Courtesy of the Chlorine Chemistry Council/American Chemistry Council

The treatment and distribution of water for safe use is one of the greatest achievements of the 20th century. Before cities began routinely treating drinking water with chlorine (starting with Chicago and Jersey City in 1908), cholera, typhoid fever, dysentery and hepatitis A killed thousands of U.S. residents annually. Drinking water chlorination and filtration have helped to virtually eliminate these diseases in the U.S. and other developed countries.

Meeting the goal of clean, safe drinking water requires a multi-barrier approach that includes protecting source water from contamination; appropriately treating raw water and ensuring safe distribution of treated water to consumers’ taps.

During the treatment process, chlorine is added to drinking water as elemental chlorine (chlorine gas), sodium hypochlorite solution or dry calcium hypochlorite. When applied to water, each of these forms ‘free chlorine,’ which destroys pathogenic (disease-causing) organisms.

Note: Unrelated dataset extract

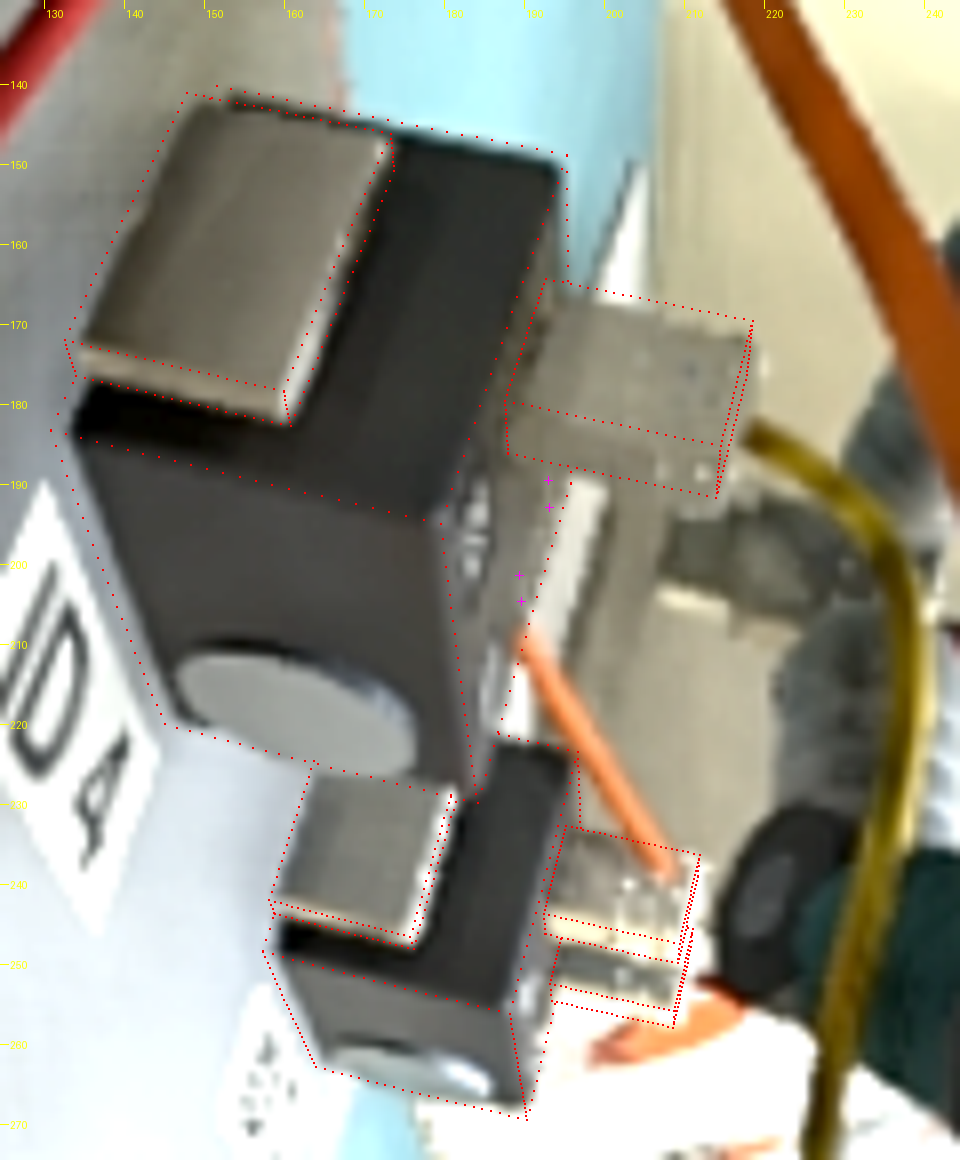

Almost all U.S. systems that disinfect their water use some type of chlorine-based process, either alone or in combination with other disinfectants. In addition to controlling disease-causing organisms, chlorination offers a number of other benefits:

  • reduces many disagreeable tastes and odors;
  • eliminates slime bacteria, molds and algae that commonly grow in water supply reservoirs, on the walls of water mains and in storage tanks;
  • removes chemical compounds that have unpleasant tastes and hinder disinfection; and
  • helps remove iron and manganese from raw water.

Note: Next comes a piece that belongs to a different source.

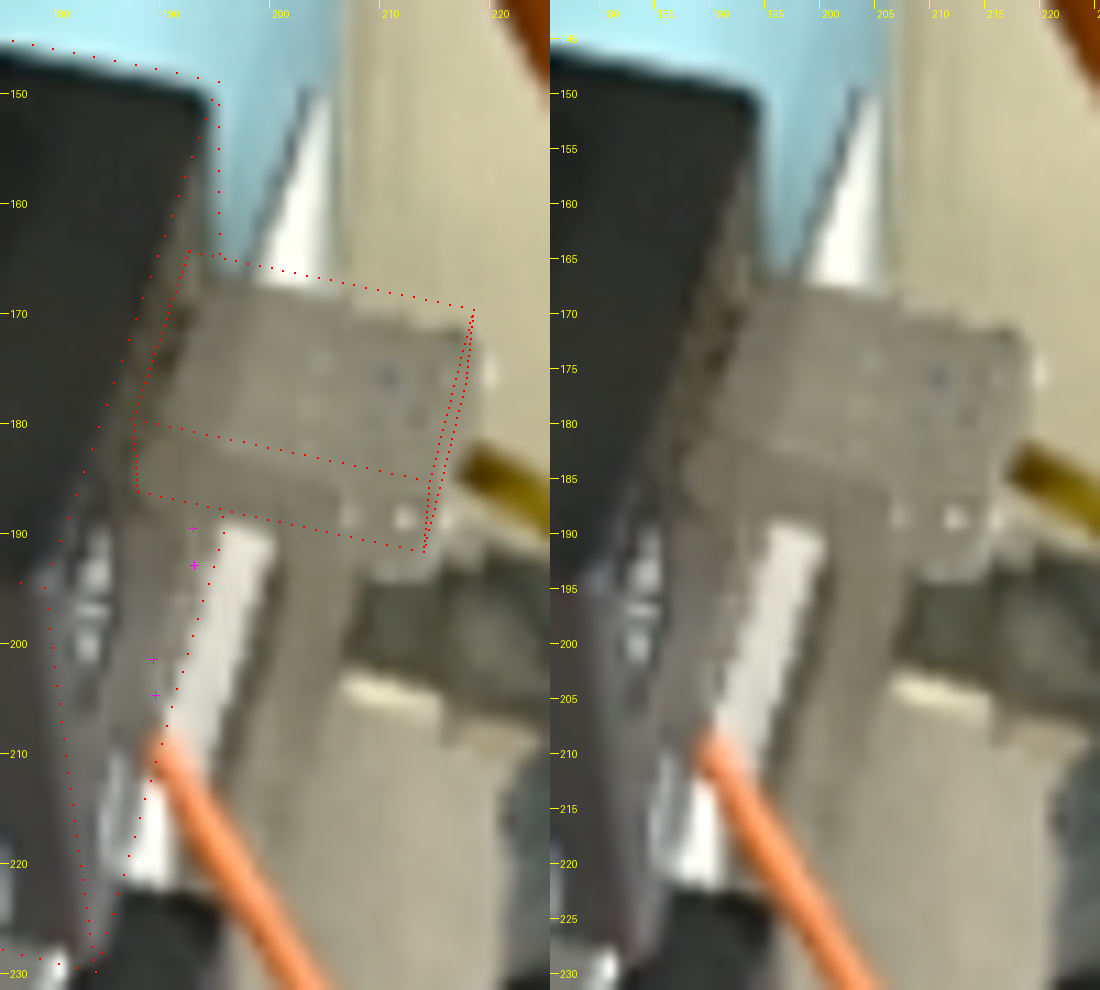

As importantly, only chlorine-based chemicals provide ‘residual disinfectant’ levels that prevent microbial re-growth and help protect treated water throughout the distribution system.

The challenge of disinfection by-products
While protection against microbial contamination is the top priority, water systems must also control disinfection by-products (DBPs), chemical compounds formed unintentionally when chlorine and other disinfectants react with natural organic matter in water. In the early 1970s, U.S. EPA scientists first determined that drinking water chlorination could form a group of by-products known as trihalomethanes (THMs), including chloroform. U.S. EPA set the first regulatory limits for THMs in 1979. While the available evidence does not prove that DBPs in drinking water cause adverse health effects in humans, high levels of these chemicals are certainly undesirable. Cost-effective methods to reduce DBP formation are available and should be adopted where possible. However, a report by the International Programme on Chemical Safety1 strongly cautions:

The health risks from these by-products at the levels at which they occur in drinking water are extremely small in comparison with the risks associated with inadequate disinfection. Thus, it is important that disinfection not be compromised in attempting to control such by-products.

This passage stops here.